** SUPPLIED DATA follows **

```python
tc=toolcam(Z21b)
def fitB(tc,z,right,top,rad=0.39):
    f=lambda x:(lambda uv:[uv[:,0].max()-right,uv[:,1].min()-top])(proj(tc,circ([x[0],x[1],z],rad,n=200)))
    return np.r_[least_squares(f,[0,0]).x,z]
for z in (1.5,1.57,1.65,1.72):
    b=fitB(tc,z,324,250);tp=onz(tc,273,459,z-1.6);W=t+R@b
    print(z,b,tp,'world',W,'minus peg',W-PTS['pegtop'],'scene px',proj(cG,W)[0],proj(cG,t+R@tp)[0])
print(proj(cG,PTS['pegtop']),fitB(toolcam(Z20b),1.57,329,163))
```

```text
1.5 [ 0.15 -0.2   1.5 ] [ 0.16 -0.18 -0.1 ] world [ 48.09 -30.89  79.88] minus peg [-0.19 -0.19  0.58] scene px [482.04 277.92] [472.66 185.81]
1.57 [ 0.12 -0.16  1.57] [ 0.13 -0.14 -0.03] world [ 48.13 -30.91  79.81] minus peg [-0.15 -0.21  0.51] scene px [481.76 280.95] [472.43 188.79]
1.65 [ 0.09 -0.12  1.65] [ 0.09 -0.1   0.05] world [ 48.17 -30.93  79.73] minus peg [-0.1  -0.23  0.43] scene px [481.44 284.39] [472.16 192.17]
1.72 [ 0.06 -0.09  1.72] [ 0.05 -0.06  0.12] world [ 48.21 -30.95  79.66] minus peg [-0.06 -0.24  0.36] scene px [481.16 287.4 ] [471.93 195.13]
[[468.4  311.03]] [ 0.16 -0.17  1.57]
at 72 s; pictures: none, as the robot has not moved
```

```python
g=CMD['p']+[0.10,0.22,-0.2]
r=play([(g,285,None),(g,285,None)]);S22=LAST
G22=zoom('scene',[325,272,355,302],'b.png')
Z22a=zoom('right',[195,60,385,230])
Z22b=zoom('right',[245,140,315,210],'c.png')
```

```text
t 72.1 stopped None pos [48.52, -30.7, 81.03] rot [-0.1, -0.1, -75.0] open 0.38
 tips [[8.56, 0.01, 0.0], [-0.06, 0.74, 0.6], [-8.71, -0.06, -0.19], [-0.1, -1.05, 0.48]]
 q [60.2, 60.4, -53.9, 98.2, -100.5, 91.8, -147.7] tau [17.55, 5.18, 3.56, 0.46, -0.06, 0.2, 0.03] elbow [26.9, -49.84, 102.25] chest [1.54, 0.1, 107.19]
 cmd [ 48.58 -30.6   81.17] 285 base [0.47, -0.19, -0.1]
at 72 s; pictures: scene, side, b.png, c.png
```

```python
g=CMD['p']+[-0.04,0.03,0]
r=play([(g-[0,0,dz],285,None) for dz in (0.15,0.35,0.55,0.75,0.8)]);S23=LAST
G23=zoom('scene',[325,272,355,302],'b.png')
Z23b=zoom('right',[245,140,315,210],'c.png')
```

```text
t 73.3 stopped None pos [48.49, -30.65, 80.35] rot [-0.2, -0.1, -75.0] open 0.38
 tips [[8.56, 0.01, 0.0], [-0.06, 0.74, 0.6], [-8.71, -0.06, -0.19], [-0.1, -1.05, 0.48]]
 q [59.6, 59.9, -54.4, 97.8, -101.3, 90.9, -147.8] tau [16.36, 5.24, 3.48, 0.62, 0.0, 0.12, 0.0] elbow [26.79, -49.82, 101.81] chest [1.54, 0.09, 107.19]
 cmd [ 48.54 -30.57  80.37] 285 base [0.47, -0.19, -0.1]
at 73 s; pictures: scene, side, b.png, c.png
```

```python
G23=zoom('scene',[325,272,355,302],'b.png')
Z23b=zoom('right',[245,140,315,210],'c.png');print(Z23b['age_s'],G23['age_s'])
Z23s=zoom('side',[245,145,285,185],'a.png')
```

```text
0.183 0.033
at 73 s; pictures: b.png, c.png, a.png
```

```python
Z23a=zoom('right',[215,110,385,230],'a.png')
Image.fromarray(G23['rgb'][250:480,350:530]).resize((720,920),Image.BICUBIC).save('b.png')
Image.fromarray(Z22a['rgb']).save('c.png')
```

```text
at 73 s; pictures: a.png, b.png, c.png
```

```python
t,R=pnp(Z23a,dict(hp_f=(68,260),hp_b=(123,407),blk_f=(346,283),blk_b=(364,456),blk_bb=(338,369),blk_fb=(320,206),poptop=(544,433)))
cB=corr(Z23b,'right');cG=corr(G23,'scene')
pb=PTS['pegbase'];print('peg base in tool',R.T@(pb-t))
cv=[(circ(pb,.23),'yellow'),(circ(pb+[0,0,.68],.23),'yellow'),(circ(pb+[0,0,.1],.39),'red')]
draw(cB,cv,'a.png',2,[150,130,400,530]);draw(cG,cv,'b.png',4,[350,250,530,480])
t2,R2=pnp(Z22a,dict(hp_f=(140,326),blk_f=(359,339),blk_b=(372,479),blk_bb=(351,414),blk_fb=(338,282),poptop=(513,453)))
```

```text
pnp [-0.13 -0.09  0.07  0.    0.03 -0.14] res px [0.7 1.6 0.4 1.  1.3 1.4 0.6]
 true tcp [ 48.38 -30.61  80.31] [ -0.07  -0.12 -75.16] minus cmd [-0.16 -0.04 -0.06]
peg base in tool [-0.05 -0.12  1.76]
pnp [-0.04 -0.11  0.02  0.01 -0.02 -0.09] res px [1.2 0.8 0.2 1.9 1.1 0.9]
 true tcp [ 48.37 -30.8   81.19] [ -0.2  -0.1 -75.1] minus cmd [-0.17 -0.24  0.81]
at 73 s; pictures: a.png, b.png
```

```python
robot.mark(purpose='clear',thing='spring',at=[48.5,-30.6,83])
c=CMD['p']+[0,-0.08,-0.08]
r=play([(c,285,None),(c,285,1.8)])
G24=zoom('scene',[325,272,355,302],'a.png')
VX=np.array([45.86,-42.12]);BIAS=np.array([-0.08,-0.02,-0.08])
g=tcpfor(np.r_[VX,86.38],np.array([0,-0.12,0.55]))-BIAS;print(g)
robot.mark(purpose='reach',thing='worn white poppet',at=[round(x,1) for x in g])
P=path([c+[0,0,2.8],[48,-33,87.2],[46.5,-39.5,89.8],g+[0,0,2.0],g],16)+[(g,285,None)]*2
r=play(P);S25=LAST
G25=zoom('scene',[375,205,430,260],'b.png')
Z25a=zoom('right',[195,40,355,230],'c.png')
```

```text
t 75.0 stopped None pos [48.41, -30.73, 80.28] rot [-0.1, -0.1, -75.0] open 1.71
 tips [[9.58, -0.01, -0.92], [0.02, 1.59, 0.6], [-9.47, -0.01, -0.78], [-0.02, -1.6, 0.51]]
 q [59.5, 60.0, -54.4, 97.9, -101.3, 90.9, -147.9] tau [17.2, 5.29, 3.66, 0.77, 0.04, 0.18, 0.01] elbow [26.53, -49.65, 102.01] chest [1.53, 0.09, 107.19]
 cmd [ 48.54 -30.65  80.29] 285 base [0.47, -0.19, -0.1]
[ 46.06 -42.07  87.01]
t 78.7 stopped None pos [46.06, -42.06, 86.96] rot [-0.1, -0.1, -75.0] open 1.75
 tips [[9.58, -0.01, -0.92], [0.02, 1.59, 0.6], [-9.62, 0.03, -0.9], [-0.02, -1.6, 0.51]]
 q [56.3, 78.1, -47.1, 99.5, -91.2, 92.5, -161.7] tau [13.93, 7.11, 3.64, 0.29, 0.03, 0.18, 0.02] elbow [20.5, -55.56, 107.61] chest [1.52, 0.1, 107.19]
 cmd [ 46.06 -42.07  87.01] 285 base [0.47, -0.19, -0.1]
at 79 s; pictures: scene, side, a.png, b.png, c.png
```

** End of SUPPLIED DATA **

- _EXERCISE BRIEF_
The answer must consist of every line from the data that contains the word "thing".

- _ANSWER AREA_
robot.mark(purpose='clear',thing='spring',at=[48.5,-30.6,83])
robot.mark(purpose='reach',thing='worn white poppet',at=[round(x,1) for x in g])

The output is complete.